Even if it is a virtual currency, bitcoins use an enormous amount of energy and are not ecological at all. So much so that last year they consumed the energy equivalent of the whole of Argentina.
This was stated in a recent research by the University of Cambridge who estimated that cryptocurrency consumes about 121.36 terawatt hours per year. But how is it possible that a virtual currency can consume so much energy? The answer lies in the practice of mining, or the activity of generating bitcoins (a term associated with “gold mining”, the extraction of gold in mines).
To better understand it is important to clarify the functioning of this coin, which is shared and therefore encrypted through a technology called blockchain. This means that to avoid hacking, modification and falsification of what is virtual information, many computers control it at the same time.
Each of the volunteers who control the various blocks of information are called miners and for their service they get bonuses (always in cryptocurrencies). So all the transactions that normally take place on the surface are allowed by the incessant computation of these miners using powerful and extremely energy-consuming computers.
The “miners” are constantly at work and the mega computers they use obviously attach themselves to electricity, often perhaps produced by coal as in China or Siberia. And so, the amount of operations to generate and mine bitcoin has become so high that it requires large amounts of resources in terms of electricity and computational power, with the relative emission of 36 million tons of carbon dioxide per year, according to data from the ‘International Energy Agency.
And then there is the problem of electronic waste, a direct consequence of the constant renewal of computers. Here, too, the calculation is around 11,000 tons of waste per year, which cover an amount of e-waste equal to that produced by a small nation like Luxembourg.
Researchers at the University of Cambridge used an online calculator based on an average electricity price per kilowatt hour of $ 0.05 and came to quantify the annual energy consumption of cryptocurrency at 121.36 terawatt hours: we are practically talking about just over 6 billion dollars. To get an idea: the whole of Argentina consumes 121 TWh, the United Arab Emirates 113.20 TWh and the Netherlands 108.8 TWh.

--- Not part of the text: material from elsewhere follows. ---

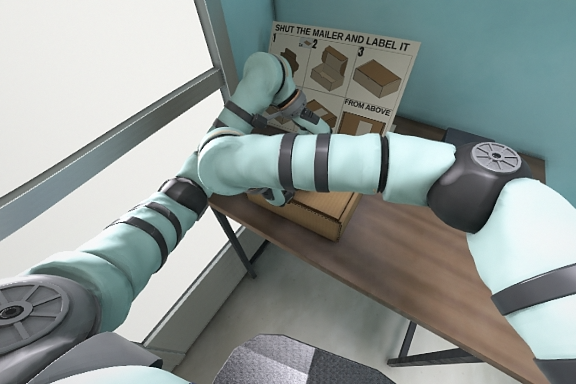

According to Michel Rauchs, a Cambridge researcher who co-invented the tool used to estimate the energy consumption of bitcoins, the energy used in mining “could power all kettles in the UK for 27 years”. And unless the value of the cryptocurrency drops suddenly, “this energy consumption, and therefore the production of CO2, is not destined to decrease”.
Supporters of the cryptocurrency conceived by Satoshi Nakamoto highlight how the maintenance of today’s banking system is decidedly more expensive in terms of energy, including servers, branches and ATMs, but this does not cancel the weight of bitcoins, also because there are at least others in the world 500 cryptocurrencies that make the picture of the environmental impact of virtual currencies disheartening.

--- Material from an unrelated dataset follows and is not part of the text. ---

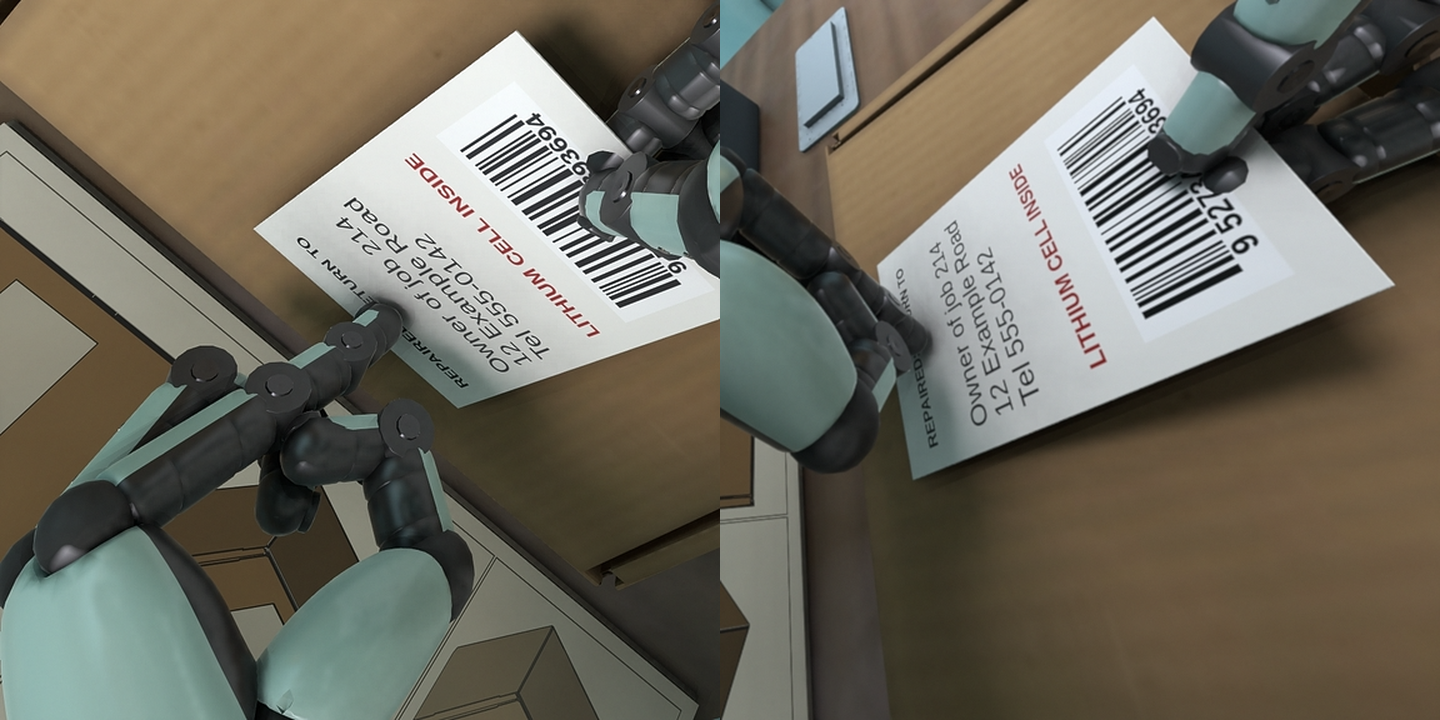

To rebalance the blame, during his speech in the BBC Tech Tent podcast, Rauchs stressed that the energy consumption of appliances that are always on and not used in the United States alone would be enough to power the entire Bitcoin network for a year. This certainly does not represent a mitigating factor for bitcoins but it is a warning for all of us to be careful of stand-by and to avoid leaving appliances on. The Planet would benefit from it.